Nvidia (NVDA.O) jumped
4% after the graphics chipmaker gave a weaker-than-expected quarterly forecast
that many investors viewed as signaling the worst of a sales downturn may be
over. That drove a rally in the Philadelphia semiconductor index (.SOX). read more Apple (AAPL.O) and Microsoft rose more than 1%,
while Amazon (AMZN.O) and Google-owner Alphabet (GOOGL.O) added more than 2%, with all four
companies making substantial contributions to the Nasdaq's increase.

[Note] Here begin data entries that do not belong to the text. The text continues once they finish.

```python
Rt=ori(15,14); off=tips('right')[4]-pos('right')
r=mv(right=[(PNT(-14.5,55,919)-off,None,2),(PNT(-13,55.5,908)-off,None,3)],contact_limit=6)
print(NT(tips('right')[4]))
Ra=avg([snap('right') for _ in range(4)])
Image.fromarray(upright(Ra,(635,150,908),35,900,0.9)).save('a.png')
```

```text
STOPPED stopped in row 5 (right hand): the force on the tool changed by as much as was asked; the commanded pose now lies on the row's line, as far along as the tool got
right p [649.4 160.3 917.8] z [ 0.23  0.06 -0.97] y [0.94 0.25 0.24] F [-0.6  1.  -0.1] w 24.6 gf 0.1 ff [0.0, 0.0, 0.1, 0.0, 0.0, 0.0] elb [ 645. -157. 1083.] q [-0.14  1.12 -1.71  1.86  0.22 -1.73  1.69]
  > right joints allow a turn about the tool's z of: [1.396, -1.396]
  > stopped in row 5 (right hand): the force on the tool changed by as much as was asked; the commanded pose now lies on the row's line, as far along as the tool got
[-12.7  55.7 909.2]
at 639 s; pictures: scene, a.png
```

All 11 S&P 500 sector indexes rose, led
by materials (.SPLRCM), up 2.26%, followed by a 2.06% gain in
communication services (.SPLRCL).
Data earlier in the day showed the U.S. economy contracted less than
initially thought in the second quarter, dispelling some fears that a
recession was underway. read more Traders
see a slightly greater likelihood of a third 75-basis-point interest hike from
the Fed at its policy meeting next month, compared with a 50-basis-point
increase. FEDWATCH Fed officials on Thursday were
noncommittal about the size of the interest rate increase they plan to
approve at their Sept. 20-21 meeting, but they continued hammering the point
that rates will rise and
stay high until such high rates of inflation have been squeezed from the
economy. read more
Electric-vehicle maker Tesla Inc (TSLA.O) slid 0.35% after a 3-for-1 stock
split came into effect. read more
The S&P 500 climbed 1.41% to end
the session at 4,199.12 points. The
Nasdaq gained 1.67% to 12,639.27 points, while the Dow Jones Industrial Average
rose 0.98% to 33,291.78 points. Following Thursday's rally, the S&P 500 remains down about
12% in 2022, while the Nasdaq is down about 19%.

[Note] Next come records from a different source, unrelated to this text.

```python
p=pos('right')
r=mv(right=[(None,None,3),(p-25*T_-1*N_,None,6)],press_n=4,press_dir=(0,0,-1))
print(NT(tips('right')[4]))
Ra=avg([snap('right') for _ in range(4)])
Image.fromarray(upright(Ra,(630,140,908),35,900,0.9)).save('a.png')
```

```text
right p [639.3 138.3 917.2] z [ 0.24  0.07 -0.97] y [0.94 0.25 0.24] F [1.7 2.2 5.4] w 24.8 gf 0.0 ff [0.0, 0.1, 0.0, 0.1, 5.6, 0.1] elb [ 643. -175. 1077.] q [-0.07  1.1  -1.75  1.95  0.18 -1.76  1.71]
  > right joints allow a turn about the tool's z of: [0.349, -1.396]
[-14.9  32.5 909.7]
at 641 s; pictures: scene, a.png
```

Citigroup Inc climbed 2.1% after saying
it plans to close its consumer and commercial banking businesses in Russia
starting this quarter. read more Salesforce
Inc (CRM.N) fell 3.4% after it cut its annual
forecasts over "measured" spending from clients and a hit from a
stronger dollar. read more
Additional chipmakers rallying on
Thursday included Advanced Micro Devices (AMD.O), up 4.8%, and Broadcom (AVGO.O), which gained 3.6%.
Advancing issues outnumbered falling
ones within the S&P 500 (.AD.SPX) by a 13.4-to-one ratio. The S&P 500 posted 4 new highs and 29 new
lows; the Nasdaq recorded 54 new highs and 70 new lows.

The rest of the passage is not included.